MNHD to sell 1,700 homes by early 2015

Cairo, May 8, 2014

Egyptian builder MNHD plans to complete the off-plan sale of 1,700 homes in its 300,000 sq m Tag Sultan project by early 2015, then launch another development of similar size, its general manager told Reuters.

Egypt needs around 500,000 new units a year, officials have said, but filling such a shortage has proven difficult over the past three years, especially after investors were driven away by political instability following the 2011 uprising.

However developers with a focus on mid- or low-income housing have benefited from a weak currency and a volatile stock market, as some Egyptians seek better accommodation and others invested in housing to help preserve their wealth.

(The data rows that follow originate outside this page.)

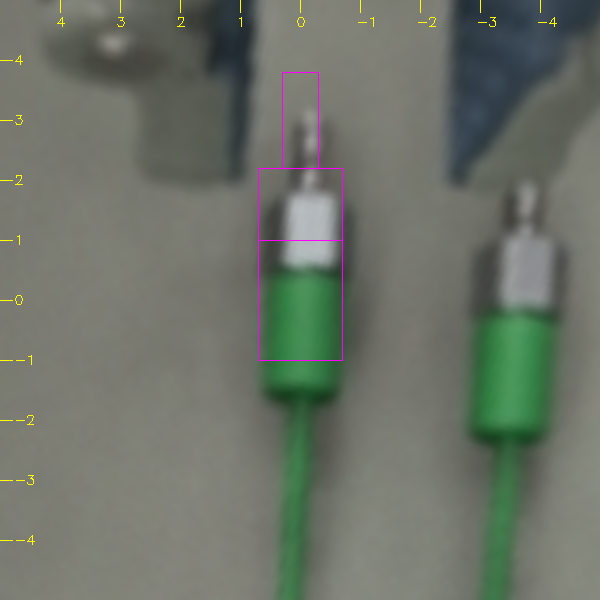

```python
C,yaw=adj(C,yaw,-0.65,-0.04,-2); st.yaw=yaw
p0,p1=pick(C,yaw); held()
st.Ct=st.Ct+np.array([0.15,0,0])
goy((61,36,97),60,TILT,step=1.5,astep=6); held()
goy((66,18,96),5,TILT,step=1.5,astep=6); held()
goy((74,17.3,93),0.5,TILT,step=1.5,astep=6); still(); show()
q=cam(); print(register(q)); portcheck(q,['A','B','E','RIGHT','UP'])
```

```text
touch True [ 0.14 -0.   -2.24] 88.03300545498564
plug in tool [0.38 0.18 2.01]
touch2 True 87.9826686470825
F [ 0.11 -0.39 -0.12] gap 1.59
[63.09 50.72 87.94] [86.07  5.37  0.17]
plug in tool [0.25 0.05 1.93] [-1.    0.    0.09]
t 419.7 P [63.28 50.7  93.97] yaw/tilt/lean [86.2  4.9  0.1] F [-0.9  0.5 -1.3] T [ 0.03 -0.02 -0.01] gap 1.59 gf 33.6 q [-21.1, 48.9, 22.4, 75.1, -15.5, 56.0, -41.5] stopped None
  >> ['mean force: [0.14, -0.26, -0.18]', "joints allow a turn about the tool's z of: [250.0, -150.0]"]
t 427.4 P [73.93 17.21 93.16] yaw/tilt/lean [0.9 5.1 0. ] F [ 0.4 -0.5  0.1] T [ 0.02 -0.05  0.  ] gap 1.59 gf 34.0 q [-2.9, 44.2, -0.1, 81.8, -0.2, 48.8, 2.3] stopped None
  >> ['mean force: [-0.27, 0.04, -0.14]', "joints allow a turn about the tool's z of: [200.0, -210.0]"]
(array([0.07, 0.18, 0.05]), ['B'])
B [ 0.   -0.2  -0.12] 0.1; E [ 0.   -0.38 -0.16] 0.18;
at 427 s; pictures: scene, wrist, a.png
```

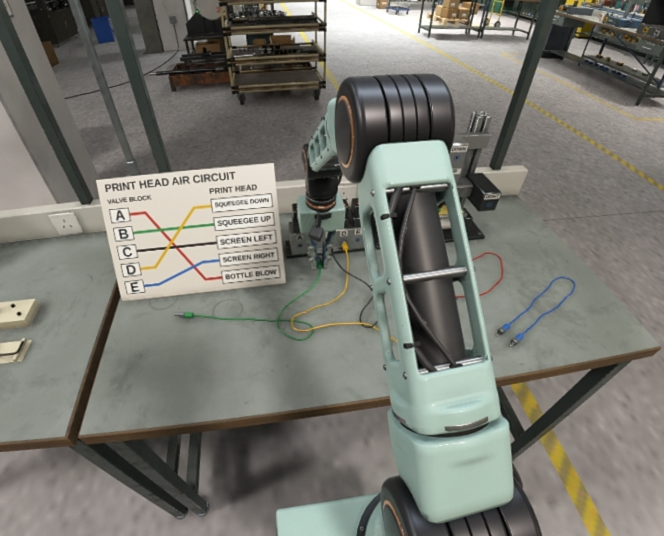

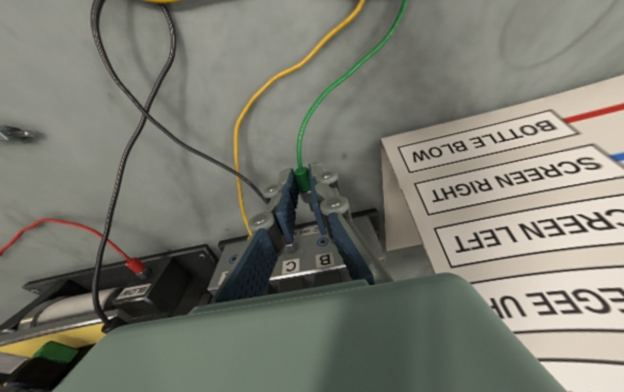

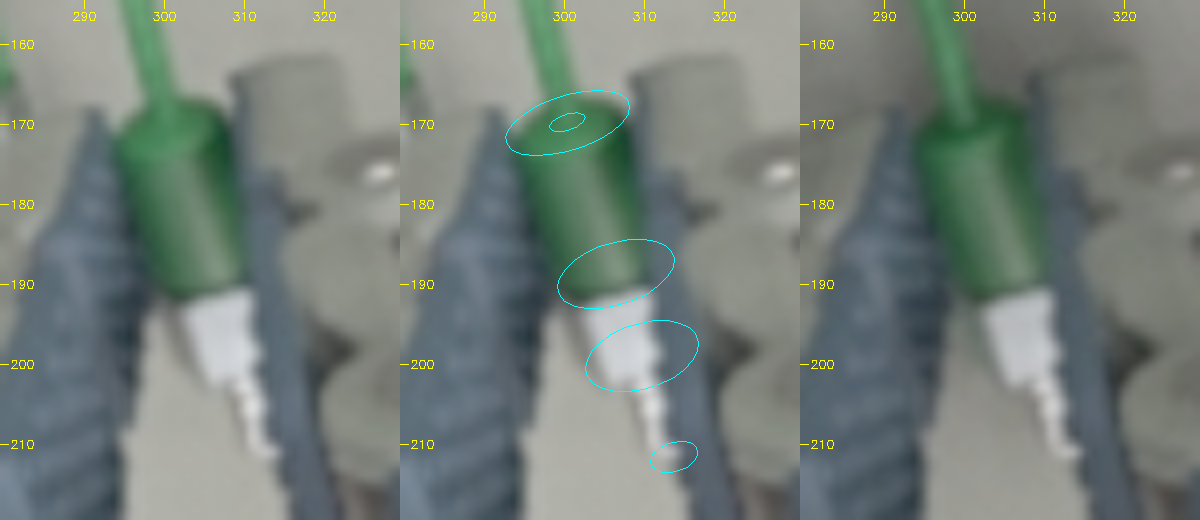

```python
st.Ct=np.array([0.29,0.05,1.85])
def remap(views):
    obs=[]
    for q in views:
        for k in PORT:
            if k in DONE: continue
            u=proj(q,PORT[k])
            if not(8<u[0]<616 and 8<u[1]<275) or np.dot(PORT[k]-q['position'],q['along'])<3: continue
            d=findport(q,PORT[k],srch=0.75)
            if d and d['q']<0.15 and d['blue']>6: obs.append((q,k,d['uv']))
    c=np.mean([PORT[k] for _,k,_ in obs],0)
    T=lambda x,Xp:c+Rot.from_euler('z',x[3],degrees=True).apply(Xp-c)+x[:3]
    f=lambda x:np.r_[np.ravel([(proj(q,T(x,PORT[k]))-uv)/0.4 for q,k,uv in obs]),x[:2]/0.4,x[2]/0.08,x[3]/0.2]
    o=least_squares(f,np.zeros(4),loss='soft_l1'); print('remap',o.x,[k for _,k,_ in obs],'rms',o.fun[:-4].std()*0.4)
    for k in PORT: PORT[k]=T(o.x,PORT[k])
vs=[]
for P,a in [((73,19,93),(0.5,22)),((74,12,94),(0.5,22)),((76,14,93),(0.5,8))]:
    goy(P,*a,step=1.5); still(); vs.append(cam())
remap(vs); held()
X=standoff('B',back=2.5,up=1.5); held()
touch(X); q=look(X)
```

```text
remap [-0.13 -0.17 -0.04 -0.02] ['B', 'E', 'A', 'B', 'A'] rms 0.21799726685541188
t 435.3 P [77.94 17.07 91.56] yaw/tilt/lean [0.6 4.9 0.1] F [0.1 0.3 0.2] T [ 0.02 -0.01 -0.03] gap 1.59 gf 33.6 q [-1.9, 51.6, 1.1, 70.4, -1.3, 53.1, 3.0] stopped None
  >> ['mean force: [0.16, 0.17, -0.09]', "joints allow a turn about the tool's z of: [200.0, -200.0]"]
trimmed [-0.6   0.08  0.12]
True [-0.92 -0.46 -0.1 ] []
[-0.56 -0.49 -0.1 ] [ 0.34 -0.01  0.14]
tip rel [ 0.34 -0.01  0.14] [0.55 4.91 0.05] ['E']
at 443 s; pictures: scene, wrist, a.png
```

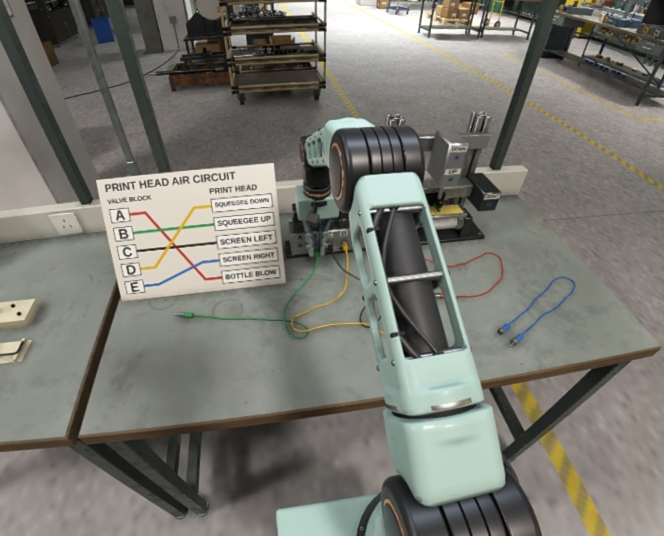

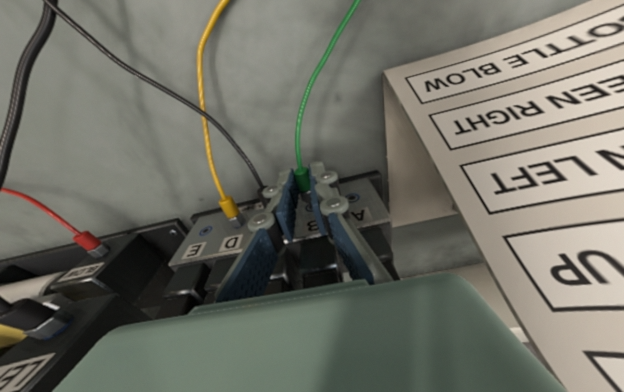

MNHD, or Medinet Nasr for Housing and Development, is also in talks with banks for a six-year, 500 million Egyptian pound ($71.3 million) loan to help finance the completion of Tag Sultan and hopes to start delivering its first units by October next year, general manager Ahmed El Hitamy told Reuters.

Speaking from his office on the 8th floor of a run-down building in Nasr City, one of the most crowded areas in the country, crammed with middle-class residential buildings and blighted by frequent traffic jams, Hitamy said the company managed to weather the past three years of turmoil by keeping its focus on middle-class demand.

"This is why our sales did not drop after the revolution. It is because these are the type of people who are buying to live, to marry, to buy apartments for their children," he said.

Contracted sales at MNHD more than doubled to 340 million pounds in 2012, thanks to the launch of Tag Sultan, then more than doubled again last year to reach 800 million, Hitamy said, estimating the figure would rise to 1 billion this year.

MNHD, which started as a government institution in 1959, has been allocated large plots of land in Cairo to widen the city's urban development. It has already sold half of the 1,700 units at Tag Sultan and will use the 500 million pound loan to help finance construction of the development, expected to cost 880 million pounds in total.

"We had a lot of offers (from banks). We expect to come to a decision this quarter," Hitamy said.

LONG PROCESS

The firm is also awaiting government approval to launch a low-income housing project called Nasr Gardens covering 150,000 sq m at the 6th of October satellite city near Cairo.

Most of the housing shortage in Egypt is for low and mid-income individuals, in a country which has one of the world's highest poverty rates, with around 40 percent living under or near the poverty line.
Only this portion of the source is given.